To Market — Faster
Quality-assurance equipment helps dairy processors
move product more efficiently.
by Shonda Talerico Dudlicek
Spurred by growing
consumer and government awareness that food safety and quality are critical
public health issues, dairy processors now face more demanding
pasteurization-testing regulations.
Traditional pasteurization tests, such as the Scharer
Rapid Phosphatase colorimetric test, will no longer be accepted, requiring
new technologies that can provide more sensitive levels of the enzyme
alkaline phosphatase (ALP).
The transition is underway to find testing
technologies that offer dramatically higher performance. Two options
meeting the new ALP limit requirements are the Fluorophos ALP test and
chemiluminescence.
The Fluorophos ALP test is offered by Advanced Instruments,
Norwood, Mass.; and Weber Scientific, Hamilton, N.J.
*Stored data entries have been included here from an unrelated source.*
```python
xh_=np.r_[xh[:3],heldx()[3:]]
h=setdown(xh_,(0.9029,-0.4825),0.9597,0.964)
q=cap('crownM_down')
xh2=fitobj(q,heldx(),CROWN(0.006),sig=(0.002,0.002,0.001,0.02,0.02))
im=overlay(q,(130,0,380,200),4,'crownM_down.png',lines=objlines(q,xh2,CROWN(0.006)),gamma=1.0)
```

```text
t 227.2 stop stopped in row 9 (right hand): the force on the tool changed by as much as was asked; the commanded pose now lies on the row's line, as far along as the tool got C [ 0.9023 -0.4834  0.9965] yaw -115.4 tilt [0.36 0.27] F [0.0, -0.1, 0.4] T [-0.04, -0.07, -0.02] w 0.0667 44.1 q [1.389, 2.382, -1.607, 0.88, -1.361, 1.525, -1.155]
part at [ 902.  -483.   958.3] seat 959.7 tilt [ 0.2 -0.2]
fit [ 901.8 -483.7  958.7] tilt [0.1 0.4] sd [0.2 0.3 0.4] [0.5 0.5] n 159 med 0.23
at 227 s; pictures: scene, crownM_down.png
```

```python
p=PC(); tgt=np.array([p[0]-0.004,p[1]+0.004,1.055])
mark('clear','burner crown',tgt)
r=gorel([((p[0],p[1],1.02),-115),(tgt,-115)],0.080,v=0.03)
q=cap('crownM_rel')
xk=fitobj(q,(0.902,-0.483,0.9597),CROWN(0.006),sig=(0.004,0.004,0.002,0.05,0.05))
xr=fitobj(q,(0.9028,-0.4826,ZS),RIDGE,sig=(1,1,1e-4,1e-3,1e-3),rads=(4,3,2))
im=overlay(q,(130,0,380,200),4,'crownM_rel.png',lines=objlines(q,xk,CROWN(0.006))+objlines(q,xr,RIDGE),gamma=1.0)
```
“It’s based on the same chemistry
used in colorimetric tests, but involves the liberation of a chemical
measured by fluorescence rather than color,” says Ken Micciche,
director of marketing at Advanced Instruments. “It uses an automated
fluorometer and a fluorometric assay. The test is more sensitive, quicker
and more reproducible than older methods. With fluorophos, the instrument
interprets the results instead of a technician. This improves accuracy and
dramatically reduces the evaluation process from 90 minutes to three
minutes.”
A properly performed Scharer test will
effectively determine if a dairy product was fully pasteurized, and a major
benefit is that it only costs pennies per test, says Fred Weber, president
of Weber Instruments, Hamilton, N.J. “As of March 1, 2005, the Food
and Drug Administration will require a pasteurization efficiency test with
detection levels slightly below that of Scharer. Effectively, this can only
be done with a fluorometer-based instrumentation system, such as the
Fluorophos ALP test system,” Weber says. “It offers very fast
and precise results, but at a significantly higher cost” than the
decades-old Scharer test.
Chemiluminescence uses a substrate reagent that
produces a light intensity directly proportional to the amount of
phosphatase enzyme in the sample. The light is scanned by an automated
luminometer that interprets the results, and with a sensitivity level of
0.005 percent raw milk, the new test surpasses the accuracy of the old
test.
But even with a four-minute assay sample time, a
technician must run a stop solution step with each assay. Costs per test
are higher than the fluorophos and a control must be run with each sample.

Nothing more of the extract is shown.